You can’t know the spirit of Memphis without knowing the beauty of Black people. The resilience of Black folks, to be torn down again and again and again, and to rise up every single time. With music. With art. With love.
Spirit of Memphis shows you all of this. I’m so, so grateful for this film. I’m grateful to have witnessed it now.
As genocide continues to kill and displace the people of Palestine. As I watched my Memphis ancestors in archived footage attacked with some of the same tactics used in Palestine since 1948, by the ethno-nationalist settler colonial project that is the Israeli government. Tactics still used on many oppressed people in modern day.
Spirit of Memphis is a reminder that the collective trauma of oppressed people is a global one. Solidarity requires an international lens because euro-colonial ideologies have built a worldwide economy on the backs of Black and Brown peoples.
Ain’t none of us free until we’re all free.
I am for the liberation of Palestine. But hear me clear—Anti-zionism ain’t antisemitism.
My heart hurts for the souls lost on October 7th. I hope for healing for their loved ones. I hope that people are able to understand that global liberation includes Jewish people. Israel does not represent all Jewish people. Israel is an apartheid state. We must be clear on that distinction.
Liberation includes freedom and peace for all oppressed folks under white supremacist capitalist patriarchy. That means free Congo. Free Atlanta. Free Tigray. Free Hawaii. Free Puerto Rico.
FREE PALESTINE. FREE PALESTINE. PALESTINE WILL BE FREE.

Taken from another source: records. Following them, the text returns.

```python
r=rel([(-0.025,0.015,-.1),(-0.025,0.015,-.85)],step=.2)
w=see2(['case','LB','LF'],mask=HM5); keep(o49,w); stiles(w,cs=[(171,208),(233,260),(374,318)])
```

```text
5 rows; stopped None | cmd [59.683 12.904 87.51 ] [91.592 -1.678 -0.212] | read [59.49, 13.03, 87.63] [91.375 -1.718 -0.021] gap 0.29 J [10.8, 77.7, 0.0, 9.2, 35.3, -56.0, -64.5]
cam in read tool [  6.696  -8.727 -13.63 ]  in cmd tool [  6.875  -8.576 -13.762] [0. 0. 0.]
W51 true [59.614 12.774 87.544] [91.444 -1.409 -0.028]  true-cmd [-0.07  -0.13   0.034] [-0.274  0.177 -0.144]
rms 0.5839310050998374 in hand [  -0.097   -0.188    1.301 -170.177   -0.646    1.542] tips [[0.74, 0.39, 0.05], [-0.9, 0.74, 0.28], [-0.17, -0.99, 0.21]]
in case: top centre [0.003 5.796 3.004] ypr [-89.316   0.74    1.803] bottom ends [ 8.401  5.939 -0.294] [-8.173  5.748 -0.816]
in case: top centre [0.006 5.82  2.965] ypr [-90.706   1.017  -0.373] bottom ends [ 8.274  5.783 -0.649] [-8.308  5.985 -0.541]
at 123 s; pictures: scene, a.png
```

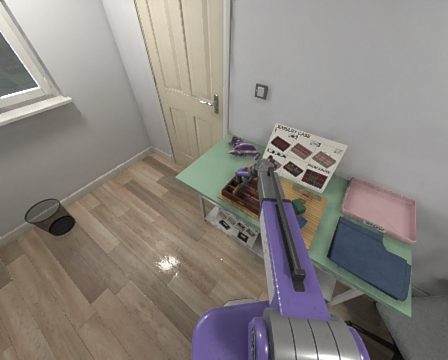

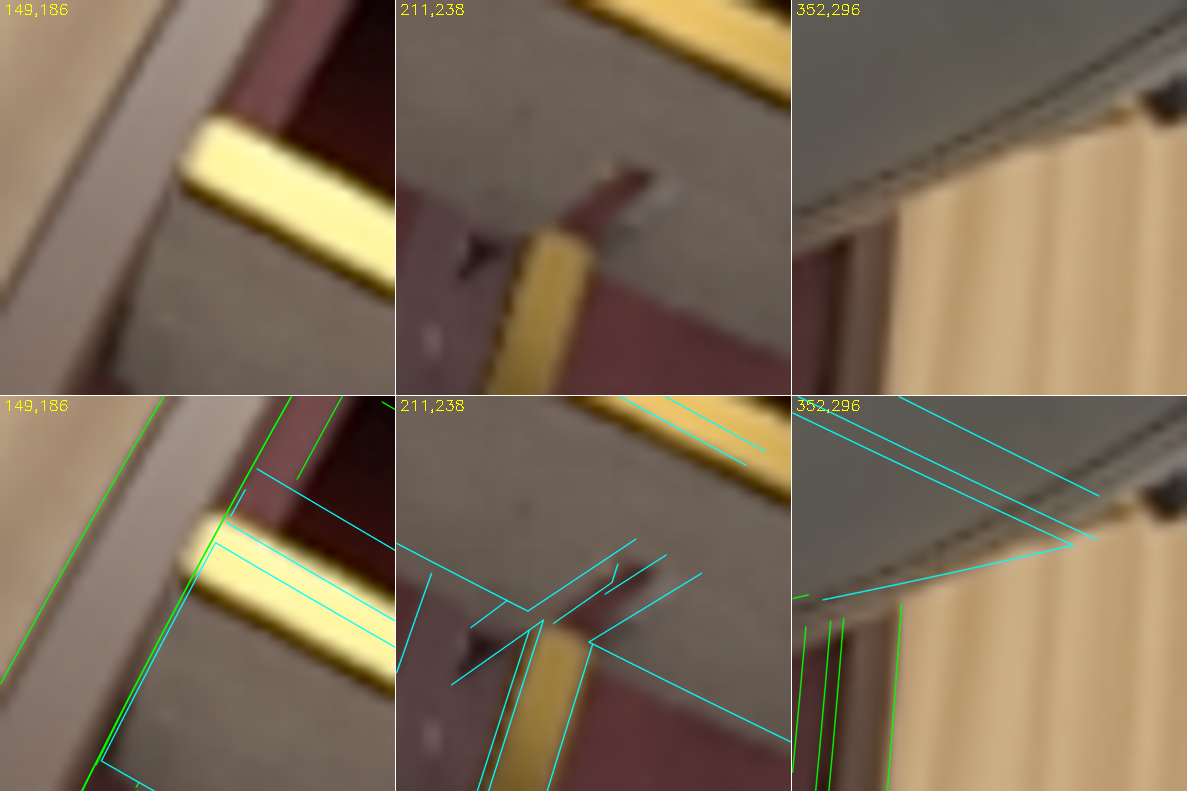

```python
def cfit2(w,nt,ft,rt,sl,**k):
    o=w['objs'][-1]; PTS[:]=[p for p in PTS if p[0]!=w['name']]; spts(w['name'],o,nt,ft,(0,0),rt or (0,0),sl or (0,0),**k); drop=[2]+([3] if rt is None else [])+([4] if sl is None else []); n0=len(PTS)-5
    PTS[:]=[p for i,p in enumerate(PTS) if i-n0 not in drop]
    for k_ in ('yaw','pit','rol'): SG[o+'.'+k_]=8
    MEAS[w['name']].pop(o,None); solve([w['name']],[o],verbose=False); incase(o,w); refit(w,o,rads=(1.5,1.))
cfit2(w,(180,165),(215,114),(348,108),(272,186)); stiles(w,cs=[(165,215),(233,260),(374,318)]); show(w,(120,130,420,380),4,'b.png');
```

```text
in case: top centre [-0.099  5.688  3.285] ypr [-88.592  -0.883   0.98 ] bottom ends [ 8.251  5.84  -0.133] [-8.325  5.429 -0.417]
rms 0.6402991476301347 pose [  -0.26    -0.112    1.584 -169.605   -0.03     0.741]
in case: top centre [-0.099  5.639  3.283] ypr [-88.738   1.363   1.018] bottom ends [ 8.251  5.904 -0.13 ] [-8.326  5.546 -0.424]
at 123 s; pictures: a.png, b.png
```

No news on further Spirit of Memphis screenings just yet. You’re welcome to follow Clayborn Temple or sign up for their newsletter for updates.
Information is a precious commodity right now. So, in honor of Indie Memphis Film Festival I’d like to leave you with a few video resources for further learning:
Now, I’m sure some of you might not appreciate this post, and that is okay. You may even unsubscribe if you were following, and that’s fine.

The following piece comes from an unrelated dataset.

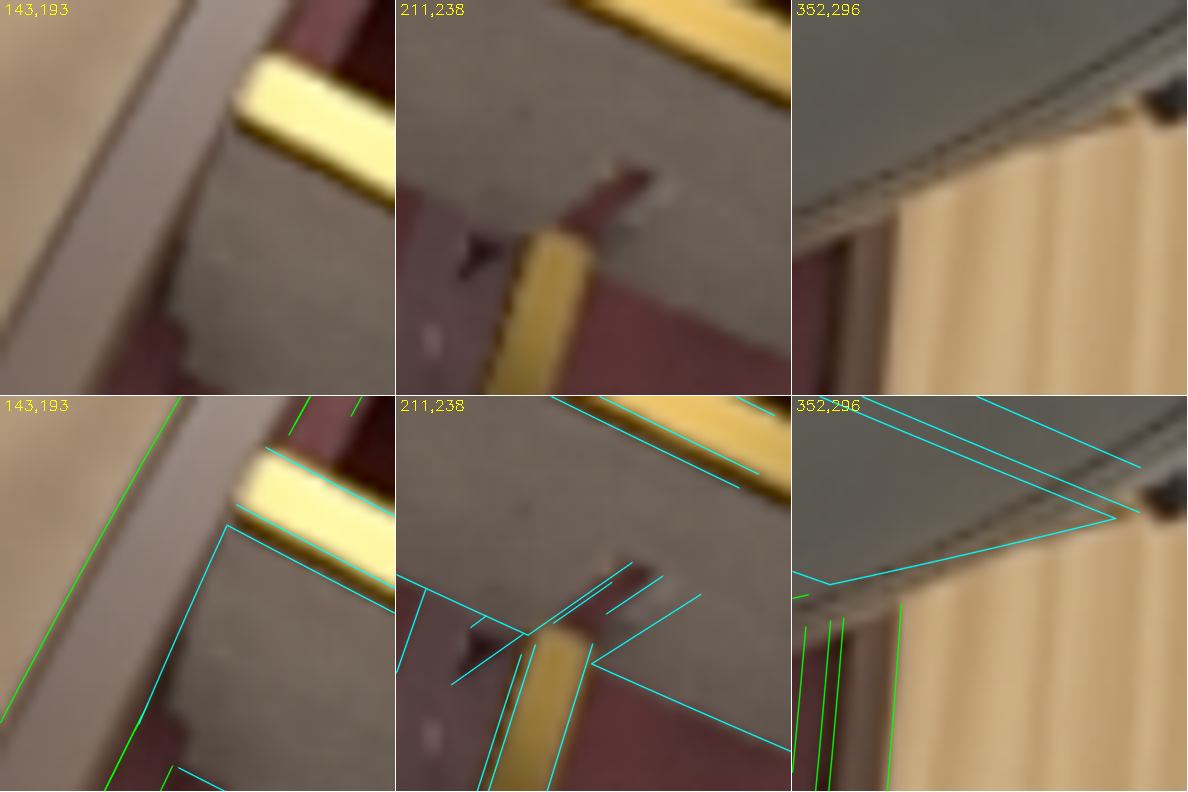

This newsletter is one of optimism and hope, sure. But neither are always cute nor light. Optimism right now is believing in the power of us—not the ‘us’ as in the United States—but us, The People, to get everybody free.
Thank you to everybody at Indie Memphis Film Festival for such a magical week. These films remind me in a time of collective pain that the revolution starts within. That’s what Gil Scott Heron meant when he said, ‘The Revolution Will Not Be Televised,’ after all.